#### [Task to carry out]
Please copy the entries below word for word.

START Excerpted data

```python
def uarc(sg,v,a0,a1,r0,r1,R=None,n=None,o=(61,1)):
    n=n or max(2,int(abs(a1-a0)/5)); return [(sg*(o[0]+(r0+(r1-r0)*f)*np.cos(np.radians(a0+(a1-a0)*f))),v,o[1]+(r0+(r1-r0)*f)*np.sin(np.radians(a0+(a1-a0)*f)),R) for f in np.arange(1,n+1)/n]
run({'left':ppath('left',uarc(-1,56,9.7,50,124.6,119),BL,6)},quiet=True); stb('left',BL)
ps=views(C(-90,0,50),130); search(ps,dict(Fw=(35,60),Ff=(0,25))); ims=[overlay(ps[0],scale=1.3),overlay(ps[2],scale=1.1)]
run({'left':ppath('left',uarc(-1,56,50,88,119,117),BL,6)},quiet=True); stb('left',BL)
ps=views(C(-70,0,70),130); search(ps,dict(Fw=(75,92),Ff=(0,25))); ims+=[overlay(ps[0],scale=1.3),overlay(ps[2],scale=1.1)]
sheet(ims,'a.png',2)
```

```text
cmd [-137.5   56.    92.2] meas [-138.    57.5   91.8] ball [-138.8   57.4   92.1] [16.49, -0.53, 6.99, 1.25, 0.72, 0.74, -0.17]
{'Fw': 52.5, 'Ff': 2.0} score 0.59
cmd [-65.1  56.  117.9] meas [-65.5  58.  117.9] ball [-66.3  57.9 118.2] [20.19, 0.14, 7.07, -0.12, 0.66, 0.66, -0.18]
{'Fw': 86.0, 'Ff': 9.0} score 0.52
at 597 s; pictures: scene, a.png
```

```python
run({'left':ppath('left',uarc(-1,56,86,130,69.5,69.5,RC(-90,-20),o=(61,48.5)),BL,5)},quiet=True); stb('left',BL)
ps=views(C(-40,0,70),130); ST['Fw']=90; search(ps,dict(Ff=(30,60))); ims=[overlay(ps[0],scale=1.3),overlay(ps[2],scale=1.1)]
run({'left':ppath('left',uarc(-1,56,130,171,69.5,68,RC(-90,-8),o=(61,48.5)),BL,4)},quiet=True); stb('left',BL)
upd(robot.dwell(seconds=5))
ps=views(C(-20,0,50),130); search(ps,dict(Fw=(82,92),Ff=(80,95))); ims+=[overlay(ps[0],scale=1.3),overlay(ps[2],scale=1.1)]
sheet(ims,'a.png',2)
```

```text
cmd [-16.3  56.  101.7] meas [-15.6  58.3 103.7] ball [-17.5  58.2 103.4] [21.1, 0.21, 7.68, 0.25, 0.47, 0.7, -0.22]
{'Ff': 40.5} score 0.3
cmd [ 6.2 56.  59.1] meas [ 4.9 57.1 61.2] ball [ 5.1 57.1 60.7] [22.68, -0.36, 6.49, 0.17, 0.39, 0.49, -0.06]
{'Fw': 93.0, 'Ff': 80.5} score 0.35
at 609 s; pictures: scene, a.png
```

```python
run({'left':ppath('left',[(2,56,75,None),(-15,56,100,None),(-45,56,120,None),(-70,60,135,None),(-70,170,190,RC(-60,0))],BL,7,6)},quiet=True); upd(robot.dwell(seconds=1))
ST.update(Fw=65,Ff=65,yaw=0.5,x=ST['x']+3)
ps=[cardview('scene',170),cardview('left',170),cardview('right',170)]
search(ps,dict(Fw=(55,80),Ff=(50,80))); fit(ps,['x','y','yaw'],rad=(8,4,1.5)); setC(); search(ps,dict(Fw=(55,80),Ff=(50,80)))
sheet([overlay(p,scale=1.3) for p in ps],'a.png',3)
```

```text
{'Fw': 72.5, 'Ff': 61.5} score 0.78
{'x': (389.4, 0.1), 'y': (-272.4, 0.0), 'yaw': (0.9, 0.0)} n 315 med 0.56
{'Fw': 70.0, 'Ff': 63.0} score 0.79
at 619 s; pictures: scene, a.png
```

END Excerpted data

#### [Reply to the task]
```python
def uarc(sg,v,a0,a1,r0,r1,R=None,n=None,o=(61,1)):
    n=n or max(2,int(abs(a1-a0)/5)); return [(sg*(o[0]+(r0+(r1-r0)*f)*np.cos(np.radians(a0+(a1-a0)*f))),v,o[1]+(r0+(r1-r0)*f)*np.sin(np.radians(a0+(a1-a0)*f)),R) for f in np.arange(1,n+1)/n]
run({'left':ppath('left',uarc(-1,56,9.7,50,124.6,119),BL,6)},quiet=True); stb('left',BL)
ps=views(C(-90,0,50),130); search(ps,dict(Fw=(35,60),Ff=(0,25))); ims=[overlay(ps[0],scale=1.3),overlay(ps[2],scale=1.1)]
run({'left':ppath('left',uarc(-1,56,50,88,119,117),BL,6)},quiet=True); stb('left',BL)
ps=views(C(-70,0,70),130); search(ps,dict(Fw=(75,92),Ff=(0,25))); ims+=[overlay(ps[0],scale=1.3),overlay(ps[2],scale=1.1)]
sheet(ims,'a.png',2)
```

```text
cmd [-137.5   56.    92.2] meas [-138.    57.5   91.8] ball [-138.8   57.4   92.1] [16.49, -0.53, 6.99, 1.25, 0.72, 0.74, -0.17]
{'Fw': 52.5, 'Ff': 2.0} score 0.59
cmd [-65.1  56.  117.9] meas [-65.5  58.  117.9] ball [-66.3  57.9 118.2] [20.19, 0.14, 7.07, -0.12, 0.66, 0.66, -0.18]
{'Fw': 86.0, 'Ff': 9.0} score 0.52
at 597 s; pictures: scene, a.png
```

```python
run({'left':ppath('left',uarc(-1,56,86,130,69.5,69.5,RC(-90,-20),o=(61,48.5)),BL,5)},quiet=True); stb('left',BL)
ps=views(C(-40,0,70),130); ST['Fw']=90; search(ps,dict(Ff=(30,60))); ims=[overlay(ps[0],scale=1.3),overlay(ps[2],scale=1.1)]
run({'left':ppath('left',uarc(-1,56,130,171,69.5,68,RC(-90,-8),o=(61,48.5)),BL,4)},quiet=True); stb('left',BL)
upd(robot.dwell(seconds=5))
ps=views(C(-20,0,50),130); search(ps,dict(Fw=(82,92),Ff=(80,95))); ims+=[overlay(ps[0],scale=1.3),overlay(ps[2],scale=1.1)]
sheet(ims,'a.png',2)
```

```text
cmd [-16.3  56.  101.7] meas [-15.6  58.3 103.7] ball [-17.5  58.2 103.4] [21.1, 0.21, 7.68, 0.25, 0.47, 0.7, -0.22]
{'Ff': 40.5} score 0.3
cmd [ 6.2 56.  59.1] meas [ 4.9 57.1 61.2] ball [ 5.1 57.1 60.7] [22.68, -0.36, 6.49, 0.17, 0.39, 0.49, -0.06]
{'Fw': 93.0, 'Ff': 80.5} score 0.35
at 609 s; pictures: scene, a.png
```

```python
run({'left':ppath('left',[(2,56,75,None),(-15,56,100,None),(-45,56,120,None),(-70,60,135,None),(-70,170,190,RC(-60,0))],BL,7,6)},quiet=True); upd(robot.dwell(seconds=1))
ST.update(Fw=65,Ff=65,yaw=0.5,x=ST['x']+3)
ps=[cardview('scene',170),cardview('left',170),cardview('right',170)]
search(ps,dict(Fw=(55,80),Ff=(50,80))); fit(ps,['x','y','yaw'],rad=(8,4,1.5)); setC(); search(ps,dict(Fw=(55,80),Ff=(50,80)))
sheet([overlay(p,scale=1.3) for p in ps],'a.png',3)
```

```text
{'Fw': 72.5, 'Ff': 61.5} score 0.78
{'x': (389.4, 0.1), 'y': (-272.4, 0.0), 'yaw': (0.9, 0.0)} n 315 med 0.56
{'Fw': 70.0, 'Ff': 63.0} score 0.79
at 619 s; pictures: scene, a.png
```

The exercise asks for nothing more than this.